Israel passes death penalty law for Palestinians convicted of lethal attacks against Israelis
The law, which was long lobbied for by Israel’s far right, quickly drew a legal challenge
The Israeli parliament passed a law on Monday mandating the death penalty for West Bank Palestinians convicted of carrying out deadly attacks against Israelis.
The law, approved by the Knesset in a vote of 62–48 following nearly 12 hours of debate, marks a victory for Israel’s far-right after a years-long push to increase penalties for Palestinians convicted of lethal attacks. Israeli Prime Minister Benjamin Netanyahu voted for the measure.
“This is a day of justice for the victims and a day of deterrence for our enemies. No more revolving door for terrorists, but a clear decision. Whoever chooses terrorism chooses death,” far-right national security minister Itamar Ben-Gvir said.
The legislation has drawn widespread opposition from critics in Israel and abroad, including Israeli justice officials, progressive Jewish groups and several European governments.
In a joint statement published on 29 March, the foreign ministers of Germany, France, Italy and the United Kingdom said they were “deeply concerned” the bill would “significantly expand the possibilities to impose the death penalty in Israel” and warned of its “de facto discriminatory character”.
“The adoption of this bill would risk undermining Israel’s commitments with regards to democratic principles,” they said, adding: “The death penalty is an inhumane and degrading form of punishment without any deterring effect… The rejection of the death penalty is a fundamental value that unites us.”
They urged Israeli lawmakers to abandon the legislation.
The UK’s Progressive Jewish movement also condemned the move. Movement for Progressive Judaism said in a statement it opposed the Knesset’s passage of the law, warning it represented a dangerous escalation in the use of state power.
“This is not a serious security measure. It is a dangerous act of political extremism,” the group said.
“A state does not become stronger by giving itself greater power to kill. It becomes weaker when it abandons restraint, equality before the law and the moral seriousness that justice demands.”
The statement added that the law appeared “designed to apply overwhelmingly to Palestinians tried in military courts”, warning: “That is not justice. It is discrimination written into law.”
Critics also warned the measure could inflame tensions rather than deter violence.
“Israeli security experts have repeatedly warned that measures like this do not deter violence,” the statement continued. “They risk inflaming it, increasing danger to hostages, deepening hatred, and further corroding Israel’s democratic foundations.”

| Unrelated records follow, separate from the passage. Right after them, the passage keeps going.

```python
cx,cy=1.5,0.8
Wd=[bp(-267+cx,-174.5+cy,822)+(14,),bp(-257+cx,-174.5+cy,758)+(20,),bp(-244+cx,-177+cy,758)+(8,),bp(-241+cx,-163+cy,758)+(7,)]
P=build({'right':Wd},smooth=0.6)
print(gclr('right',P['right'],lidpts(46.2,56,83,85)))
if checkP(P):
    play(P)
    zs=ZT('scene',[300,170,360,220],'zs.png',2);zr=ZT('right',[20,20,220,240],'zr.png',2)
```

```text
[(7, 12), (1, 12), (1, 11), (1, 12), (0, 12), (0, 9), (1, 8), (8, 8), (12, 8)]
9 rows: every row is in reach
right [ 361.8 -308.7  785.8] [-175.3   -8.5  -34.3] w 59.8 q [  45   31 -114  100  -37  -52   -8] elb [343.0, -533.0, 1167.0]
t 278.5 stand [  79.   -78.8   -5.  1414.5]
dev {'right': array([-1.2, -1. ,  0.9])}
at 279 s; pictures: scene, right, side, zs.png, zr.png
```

Minutes after the legislation’s passage, the Association for Civil Rights in Israel said it had petitioned the country’s highest court to strike down the law, calling it “discriminatory by design.” The current right-wing government has sought to weaken the court’s authority.
The law does not explicitly state it applies only to Palestinians, but mandates death by hanging as the default punishment for non-Israelis convicted in military courts of deadly nationalist attacks. Only West Bank Palestinians are tried in such courts.
Judges may impose life imprisonment under unspecified “special circumstances”, but the death penalty would otherwise be mandatory.
A separate provision allows courts to impose the death sentence on Israeli citizens tried in civilian courts, but only in cases involving attempts to “negate the existence of the State of Israel” – a threshold experts say would likely exclude Jewish extremists.
The law will not apply retroactively to militants held over the 7 October 2023 attacks, who are the subject of separate legislation.
Opponents say the measure risks further fuelling accusations that Israel operates a discriminatory legal system.
Mickey Gitzin, acting CEO of the New Israel Fund, said the law “strikes at the core of liberal democracy”.
“Make no mistake: this is a death-penalty law for Arabs alone. Its message is unmistakable – Jewish lives matter, Arab lives are cheap,” he said.
Rabbi Jill Jacobs, CEO of T’ruah: The Rabbinic Call for Human Rights, described the legislation as a “sign of Israel’s dangerous slide into violent populism”.
“This legislation moves Israel away from justice rooted in dignity, restraint, and equality, and toward a politics of vengeance that endangers lives and erodes the moral foundations of the state,” she said.